Ebola-Opfer sind unmittelbar nach dem Tod am ansteckendsten - was bedeutet, dass afrikanische Bestattungspraktiken, bei denen Familien die Körper berühren, die Krankheit verbreiten können. In den Überresten eines verstorbenen Opfers lebt Ebola weiter. Tränen, Speichel, Urin, Blut - alle werden von einer tödlichen Viruslast überschwemmt, die jedes Leben zu stehlen droht, das sie berührt. Flüssigkeiten außerhalb des Körpers (und im Tod gibt es viele) sind hoch ansteckend. Nach Angaben der Weltgesundheitsorganisation bleiben sie dies mindestens drei Tage lang.

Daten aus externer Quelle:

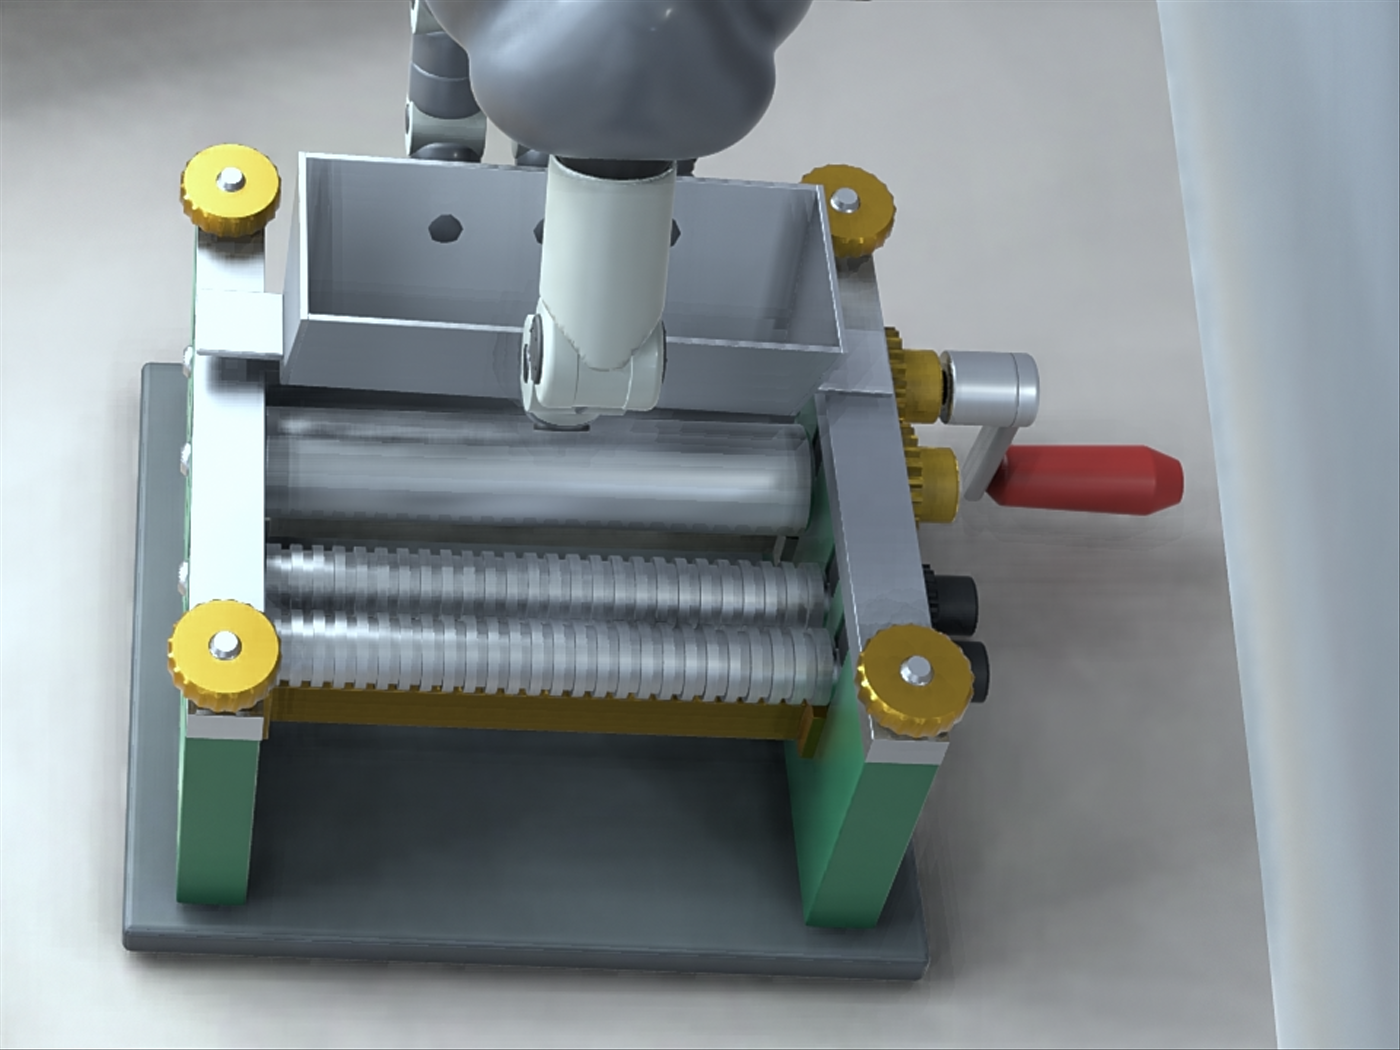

Bis zum 12. Juni hat das ugandische Gesundheitsministerium drei Fälle von Ebola in Westuganda nahe der Grenze zur Demokratischen Republik Kongo bestätigt. Die Vereinigten Staaten haben großes Vertrauen in die Fähigkeit der ugandischen Regierung, in Abstimmung mit den Partnern auf den Ausbruch zu reagieren. Die US-Regierung hat stark in Ugandas Vorbereitungen zur Bekämpfung von Ebola durch technische und finanzielle Hilfe investiert, und wir werden weiterhin Hilfe leisten, um die Ausbreitung der Krankheit zu verhindern.

Um aktuelle Informationen zur Situation zu erhalten, empfehlen wir Ihnen, dem ugandischen Gesundheitsministerium sowie der Weltgesundheitsorganisation zu folgen Ebola-Lageberichte.